Brett is a winemaker’s worse nightmare.  It multiples quickly and is often difficult to recognize before it’s too late.  Once it sets up housekeeping in a winery it can be super tricky and very costly to eradicate.  Brett can permeate walls, floors and ceilings…it essentially has no barriers. In some cases the only answer has been to build a new winery.  The best way to prevent this yeast is immaculate sanitation practices throughout the winery.

The threshold of perception (and tolerance) for both TCA and brett vary from person to person.  There are some people who don’t notice these flaws, some who notice but don’t find them offensive, and others who might mistake one for the other.  Regardless, it’s up to the individual to decide if the wine is drinkable or should be sent back.

Thursday, February 21, 2013

Chile’s Red-Hot Wines

We’re leaving shortly for Chile and there’s never been a better time to visit this wine-centric country.  While the earthquake in 2010 devastated the industry, the wine business is coming back and moving in the right direction.   For many years quantity trumped quality in Chile.  This is not necessarily the case now.  Today, although the country continues to pump out value-priced wines, it has finally figured out that serious global wine consumers want high quality as well as a good value.

Chile may also be leading the pack for savvy wine production in that many of its grapes are organically grown…and wineries are being rebuilt with green practices in mind.   Even more compelling perhaps is the abundance of cheap land and an inexpensive labor force that allows Chile to out-value its American and European competitors.  It's no wonder that the top wine-producing chateaux in France (e.g. Mouton Rothchild)  have flocked to Chile to set up outposts.

The same year of Chile’s earthquake, there was another tremor in the wine world…but this one was felt around the globe.   In a blind tasting in New York two Chilean wines beat out two of Bordeaux’s Premier Crus, along with some of California’s much coveted cult wines and Italy’s mega-Euro Sassacaia.  The judges?  A sophisticated group of 100 that included top wine critics, sommeliers, and retailers.   The winning wines?  One was made from Chile’s signature grape, Carmenere (once a Bordeaux varietal),  the other was a Bordeaux blend (Cabernet + Merlot).

Chile’s new darling varietal, however, may be Pinot Noir.  While Chile’s hallmark grapes have been the warm varieties (e.g. Cabernet, Carmenere), the country boasts 3,000 miles of coastline and offers perfect growing conditions for the cooler varietals.  Pinot Noir, Chardonnay and Sauvignon Blanc all are thriving in Chile’s cooler maritime climates.  Chile is no longer a one-trick pony that knocks out solely muscular stallions.  It is turning out some well-pedigreed fillies that are sure to gallop away with world-wide recognition.

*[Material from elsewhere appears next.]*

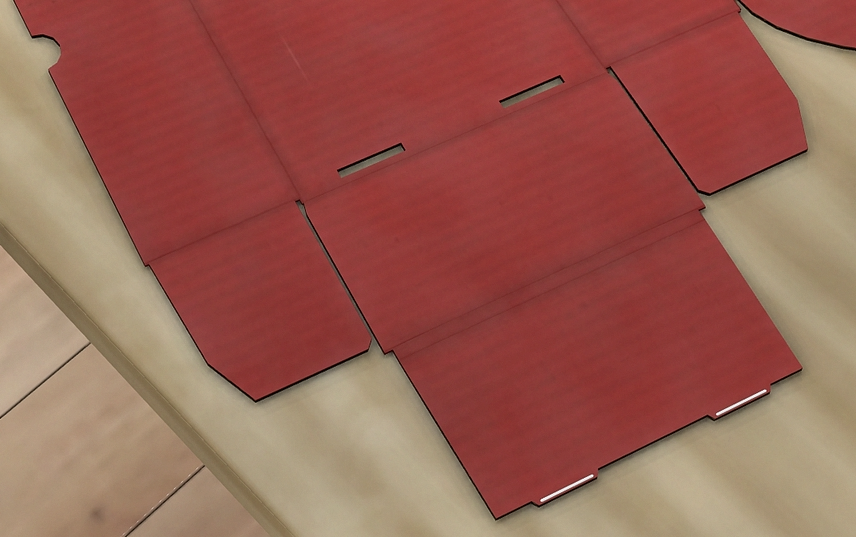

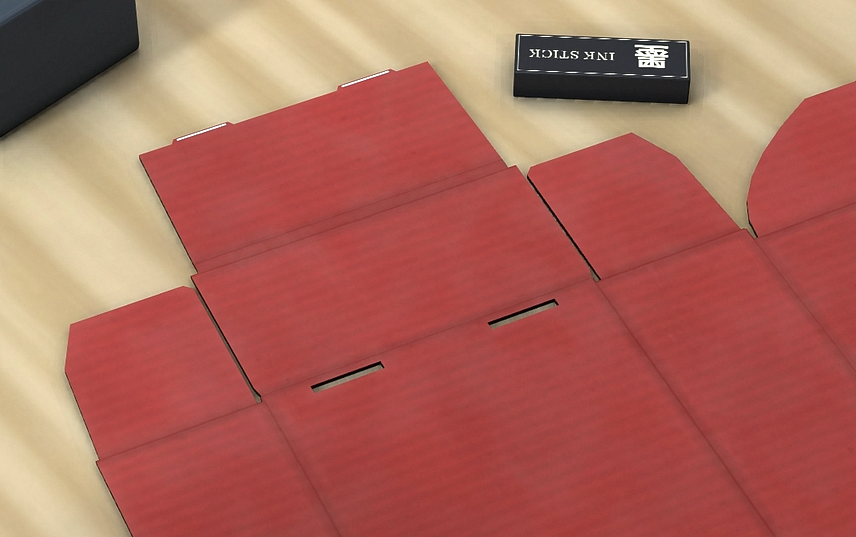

Viva Chile…I can’t wait to return!

Thursday, February 14, 2013

One of the World’s Most Romantic & Scenic

Many of you are probably expecting this article to be about France or Italy…both offer very romantico and attractive wine countrysides.   This Blog is about neither, but instead, a country that is on the other side of the globe.   New Zealand caught me totally by surprise. …dramatic beauty (a kind of Switzerland meets Tahiti), as well as mind-boggling landscapes all surrounded my majestic verdant peaks and empty, endless beaches.   A perfect place for romance.

Another revelation… New Zealand also happens to make fabulous wine.  I’m not a fan of Sauvignon Blanc, especially the grassy herbaceous style.   That being said, I was surprised to find so many Sauv Blancs that were made more in the tropical fruit genre that I enjoy.   Several of them were stunning.   One of my favorite producers was Terra Vin (particularly loved its floral as well as mineral notes, along with its great finish, however, I would have preferred for it to have a little less alcohol).  A deserted beach and two glasses of this well-crafted Sauv Blanc could be a true recipe for some starry-eyes.  

An additional stand-out white was the Viognier from Trinity Hill.  Bone dry, this winner is grown in the South Island’s stony soil.  The winery also made one of the best values we found in our 10 day reconnaissance.  We ended up going back three times to buy additional bottles of their Tempranillo….a steal for $35.  Since then, we’ve found out that this wine has won too many international competition medals to count.  A real Spanish version of romantico.

Trinity Hill’s winemaker has a wife who also makes wine.  (Hard to believe all that talent in one family.)  Her wines are made under the Bilancia label and are show-stoppers.  We found her Pinot Gris (well structured with an intoxicating nose and a fabulous finish) and Late Harvest Viognier (a pineapple and apricot bomb that is only made in the best vintages) to be outrageously grand.  And, what’s more romantic than husband and wife winemakers?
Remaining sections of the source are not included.